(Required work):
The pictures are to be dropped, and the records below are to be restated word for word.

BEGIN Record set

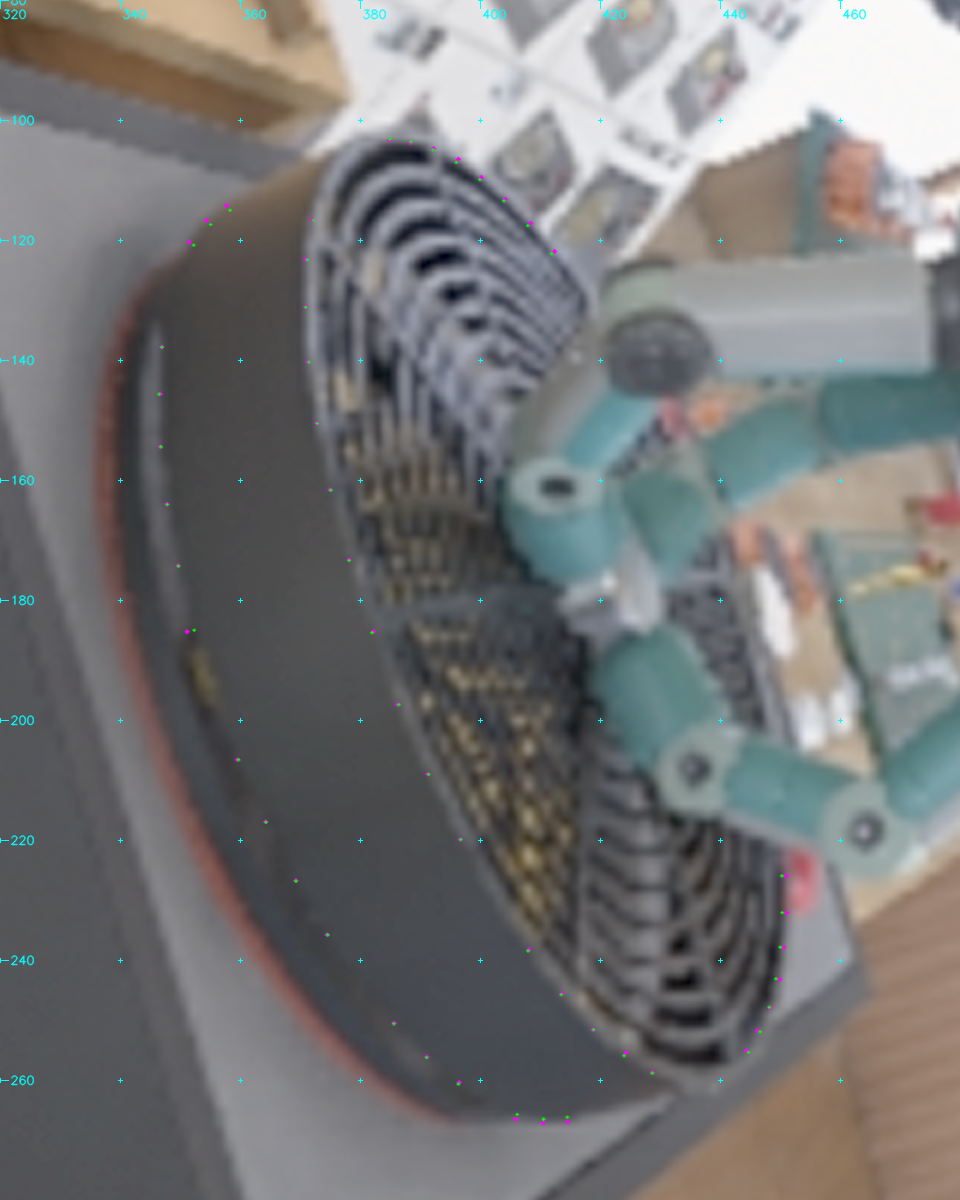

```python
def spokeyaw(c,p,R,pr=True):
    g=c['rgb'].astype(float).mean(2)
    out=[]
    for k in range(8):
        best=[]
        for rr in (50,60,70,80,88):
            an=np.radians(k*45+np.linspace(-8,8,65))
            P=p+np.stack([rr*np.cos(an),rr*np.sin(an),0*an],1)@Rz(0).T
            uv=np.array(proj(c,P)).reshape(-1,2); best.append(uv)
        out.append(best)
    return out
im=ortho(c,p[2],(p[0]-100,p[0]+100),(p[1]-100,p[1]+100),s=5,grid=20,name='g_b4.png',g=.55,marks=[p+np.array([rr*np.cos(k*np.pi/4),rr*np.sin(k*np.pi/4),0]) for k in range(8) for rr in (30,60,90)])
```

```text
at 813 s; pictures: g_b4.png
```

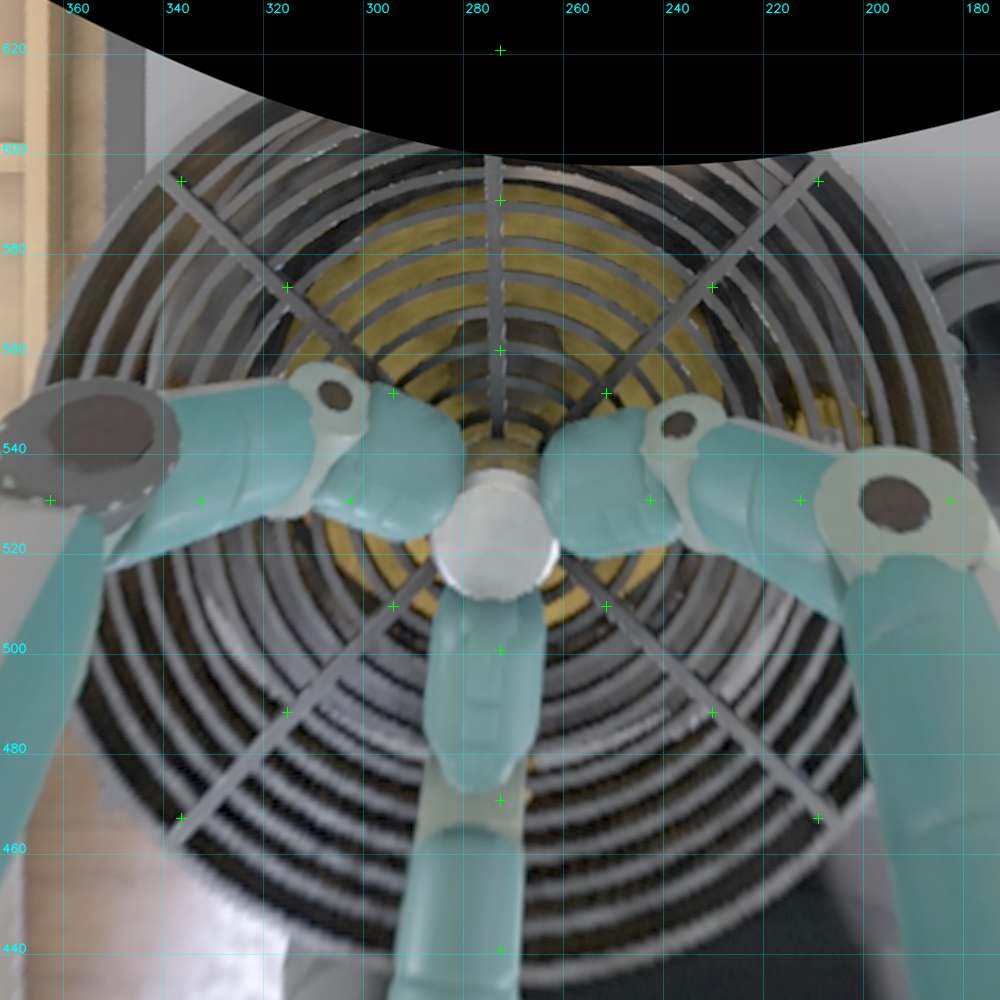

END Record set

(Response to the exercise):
```python
def spokeyaw(c,p,R,pr=True):
    g=c['rgb'].astype(float).mean(2)
    out=[]
    for k in range(8):
        best=[]
        for rr in (50,60,70,80,88):
            an=np.radians(k*45+np.linspace(-8,8,65))
            P=p+np.stack([rr*np.cos(an),rr*np.sin(an),0*an],1)@Rz(0).T
            uv=np.array(proj(c,P)).reshape(-1,2); best.append(uv)
        out.append(best)
    return out
im=ortho(c,p[2],(p[0]-100,p[0]+100),(p[1]-100,p[1]+100),s=5,grid=20,name='g_b4.png',g=.55,marks=[p+np.array([rr*np.cos(k*np.pi/4),rr*np.sin(k*np.pi/4),0]) for k in range(8) for rr in (30,60,90)])
```

```text
at 813 s; pictures: g_b4.png
```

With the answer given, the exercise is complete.